What is unlikely to happen is for you to reach the end and emerge victorious. FTL is a tough game, but one that never feels unduly punishing. Progress is fast enough - and enjoyable enough - that even after a crushing defeat right at the finish line, you'll still find your mouse clicking on New Game before the debris of your previous ship has drifted into the inky blackness.
The game's random nature can mean that such defeats feel unfair, as it can be easy to find yourself in a seemingly impossible situation through sheer bad luck. It's a testament to Subset's clarity of intent that such fleeting frustrations don't marr the overall experience. It's just how that particular story ended. The next one, you're always aware, will be completely different.
Or at least mostly different. FTL's other minor failing is how quickly certain encounter types start to repeat. There are lots of pieces and the game shuffles them well, but given how quickly you'll churn through games, and how likely it is that you'll spend hours at a time playing through over and over, repetition does become a problem. The first time you respond to an infestation of space spiders on a remote outpost, it's a giddy sci-fi thrill. By the tenth time that scenario has popped out from the game's invisible card deck, you'll be less enamoured of it.

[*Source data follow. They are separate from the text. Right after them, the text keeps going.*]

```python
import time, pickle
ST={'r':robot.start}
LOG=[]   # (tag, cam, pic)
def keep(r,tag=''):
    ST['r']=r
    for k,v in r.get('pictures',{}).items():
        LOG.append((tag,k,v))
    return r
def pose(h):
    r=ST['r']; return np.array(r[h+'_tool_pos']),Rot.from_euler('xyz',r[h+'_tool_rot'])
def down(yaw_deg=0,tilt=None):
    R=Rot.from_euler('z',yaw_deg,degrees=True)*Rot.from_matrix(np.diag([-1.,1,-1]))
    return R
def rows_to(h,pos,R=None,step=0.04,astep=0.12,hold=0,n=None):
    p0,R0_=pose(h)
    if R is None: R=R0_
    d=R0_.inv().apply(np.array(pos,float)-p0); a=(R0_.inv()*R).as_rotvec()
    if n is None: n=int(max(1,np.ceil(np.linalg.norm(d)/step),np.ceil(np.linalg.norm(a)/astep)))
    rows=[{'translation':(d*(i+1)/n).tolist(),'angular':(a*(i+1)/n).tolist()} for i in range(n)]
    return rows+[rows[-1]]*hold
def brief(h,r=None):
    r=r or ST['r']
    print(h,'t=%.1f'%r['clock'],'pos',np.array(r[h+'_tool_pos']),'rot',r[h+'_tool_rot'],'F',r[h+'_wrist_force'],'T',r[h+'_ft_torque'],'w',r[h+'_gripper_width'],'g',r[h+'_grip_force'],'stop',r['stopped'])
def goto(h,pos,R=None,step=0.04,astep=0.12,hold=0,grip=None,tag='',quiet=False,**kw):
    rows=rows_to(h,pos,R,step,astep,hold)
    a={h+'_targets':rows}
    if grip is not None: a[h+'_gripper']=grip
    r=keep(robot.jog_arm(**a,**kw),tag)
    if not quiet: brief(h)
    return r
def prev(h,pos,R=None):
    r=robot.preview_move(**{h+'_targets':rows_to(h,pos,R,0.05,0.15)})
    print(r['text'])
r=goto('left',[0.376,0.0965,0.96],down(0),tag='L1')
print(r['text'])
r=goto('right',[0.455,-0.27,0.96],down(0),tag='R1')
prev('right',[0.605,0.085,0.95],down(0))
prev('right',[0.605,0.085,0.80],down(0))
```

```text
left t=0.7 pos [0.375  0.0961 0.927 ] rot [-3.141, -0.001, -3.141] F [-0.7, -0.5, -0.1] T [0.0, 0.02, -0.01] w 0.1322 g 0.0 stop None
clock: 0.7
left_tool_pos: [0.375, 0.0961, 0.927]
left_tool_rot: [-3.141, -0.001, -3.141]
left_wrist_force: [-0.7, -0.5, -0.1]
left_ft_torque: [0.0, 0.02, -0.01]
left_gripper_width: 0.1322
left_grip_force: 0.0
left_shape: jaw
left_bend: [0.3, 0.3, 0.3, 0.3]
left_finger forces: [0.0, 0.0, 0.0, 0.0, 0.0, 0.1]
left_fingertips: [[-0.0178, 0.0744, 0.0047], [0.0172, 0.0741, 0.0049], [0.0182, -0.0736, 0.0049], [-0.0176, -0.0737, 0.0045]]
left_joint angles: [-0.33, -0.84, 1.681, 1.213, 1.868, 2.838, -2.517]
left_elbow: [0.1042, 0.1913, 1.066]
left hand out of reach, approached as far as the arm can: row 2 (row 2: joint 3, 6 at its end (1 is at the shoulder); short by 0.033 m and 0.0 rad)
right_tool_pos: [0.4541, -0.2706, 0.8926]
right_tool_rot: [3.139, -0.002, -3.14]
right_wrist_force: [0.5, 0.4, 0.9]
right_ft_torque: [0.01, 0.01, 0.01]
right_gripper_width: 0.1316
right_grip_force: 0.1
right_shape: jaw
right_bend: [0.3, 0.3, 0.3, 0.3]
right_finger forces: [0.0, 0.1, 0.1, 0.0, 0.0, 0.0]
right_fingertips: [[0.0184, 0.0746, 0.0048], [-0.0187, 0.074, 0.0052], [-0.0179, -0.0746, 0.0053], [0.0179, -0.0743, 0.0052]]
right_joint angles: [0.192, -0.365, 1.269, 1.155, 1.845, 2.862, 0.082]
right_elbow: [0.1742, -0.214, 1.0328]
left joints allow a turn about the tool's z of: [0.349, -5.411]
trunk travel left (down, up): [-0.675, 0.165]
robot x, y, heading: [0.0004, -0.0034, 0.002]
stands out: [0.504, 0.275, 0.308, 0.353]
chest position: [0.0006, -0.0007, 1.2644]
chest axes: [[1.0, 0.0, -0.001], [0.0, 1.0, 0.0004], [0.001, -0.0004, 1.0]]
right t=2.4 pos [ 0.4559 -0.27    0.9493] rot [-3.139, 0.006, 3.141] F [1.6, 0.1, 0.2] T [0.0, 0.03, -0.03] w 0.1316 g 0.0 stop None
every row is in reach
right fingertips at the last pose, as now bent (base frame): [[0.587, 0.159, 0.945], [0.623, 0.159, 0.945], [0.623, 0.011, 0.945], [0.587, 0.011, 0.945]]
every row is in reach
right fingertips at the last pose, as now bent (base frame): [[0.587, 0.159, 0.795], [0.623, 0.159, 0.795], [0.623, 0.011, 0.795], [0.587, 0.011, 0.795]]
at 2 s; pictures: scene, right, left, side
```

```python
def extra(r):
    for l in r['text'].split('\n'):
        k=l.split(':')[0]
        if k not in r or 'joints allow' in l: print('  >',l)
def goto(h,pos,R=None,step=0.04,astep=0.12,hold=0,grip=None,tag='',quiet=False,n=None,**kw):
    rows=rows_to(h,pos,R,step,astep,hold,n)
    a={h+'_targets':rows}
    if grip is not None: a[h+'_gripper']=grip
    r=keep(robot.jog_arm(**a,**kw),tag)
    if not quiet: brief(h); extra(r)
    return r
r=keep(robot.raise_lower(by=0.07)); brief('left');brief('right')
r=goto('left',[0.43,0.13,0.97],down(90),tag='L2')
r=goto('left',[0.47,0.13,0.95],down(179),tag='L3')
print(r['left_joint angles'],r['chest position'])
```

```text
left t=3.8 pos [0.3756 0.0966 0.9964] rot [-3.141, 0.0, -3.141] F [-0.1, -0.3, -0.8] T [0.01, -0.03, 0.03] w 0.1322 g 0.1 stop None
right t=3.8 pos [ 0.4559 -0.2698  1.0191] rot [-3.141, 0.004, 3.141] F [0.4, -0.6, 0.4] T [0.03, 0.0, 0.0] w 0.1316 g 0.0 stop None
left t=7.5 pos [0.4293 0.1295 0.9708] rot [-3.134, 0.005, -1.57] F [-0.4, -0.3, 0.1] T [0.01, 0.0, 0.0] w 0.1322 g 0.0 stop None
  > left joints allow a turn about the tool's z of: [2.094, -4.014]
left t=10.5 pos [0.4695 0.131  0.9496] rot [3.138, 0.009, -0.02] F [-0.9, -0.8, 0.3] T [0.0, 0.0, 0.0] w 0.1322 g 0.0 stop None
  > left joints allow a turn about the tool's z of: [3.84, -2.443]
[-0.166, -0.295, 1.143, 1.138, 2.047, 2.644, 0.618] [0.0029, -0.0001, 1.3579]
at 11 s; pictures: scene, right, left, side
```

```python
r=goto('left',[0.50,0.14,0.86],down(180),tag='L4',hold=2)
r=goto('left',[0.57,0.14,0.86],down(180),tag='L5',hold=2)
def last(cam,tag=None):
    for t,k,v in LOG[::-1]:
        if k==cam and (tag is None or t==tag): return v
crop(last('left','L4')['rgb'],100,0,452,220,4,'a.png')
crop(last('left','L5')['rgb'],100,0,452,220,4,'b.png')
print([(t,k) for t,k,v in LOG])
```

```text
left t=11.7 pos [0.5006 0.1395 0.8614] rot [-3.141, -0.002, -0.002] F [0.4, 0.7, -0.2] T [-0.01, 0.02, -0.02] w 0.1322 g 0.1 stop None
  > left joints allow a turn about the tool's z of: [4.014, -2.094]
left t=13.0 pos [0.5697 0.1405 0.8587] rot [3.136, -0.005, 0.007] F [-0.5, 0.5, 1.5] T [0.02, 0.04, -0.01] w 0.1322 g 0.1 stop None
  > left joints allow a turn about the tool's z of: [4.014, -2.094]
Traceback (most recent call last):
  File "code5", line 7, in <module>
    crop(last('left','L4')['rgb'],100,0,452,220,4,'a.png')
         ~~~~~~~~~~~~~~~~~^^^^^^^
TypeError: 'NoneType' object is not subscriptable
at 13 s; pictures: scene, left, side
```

Such foibles are easy to forgive, however, given how much depth and entertainment is conjured from such a simple setting. It would be easy to fill another thousand words with explanations of how intricately the game's ideas mesh together - the way crew members of different alien races open up new options, for example - but the appeal comes from discovering such delights for yourself as tiny plot twists in your 37th desktop epic of the day.
A lot of attention has been lavished on Kickstarter-funded games, usually favouring the larger studios that have parlayed their fanbases into some crowd-sourced dream project. FTL represents the grass roots approach that Kickstarter was supposed to support. Two guys with an idea went looking for 10,000 dollars, and ended up with 20 times that amount. That the windfall didn't result in a bloated indulgence speaks highly of Subset's focus. If they can keep updating FTL with new scenarios, new spaceships and new stories with the same intelligence and restraint, we could well be seeing the birth of a future classic.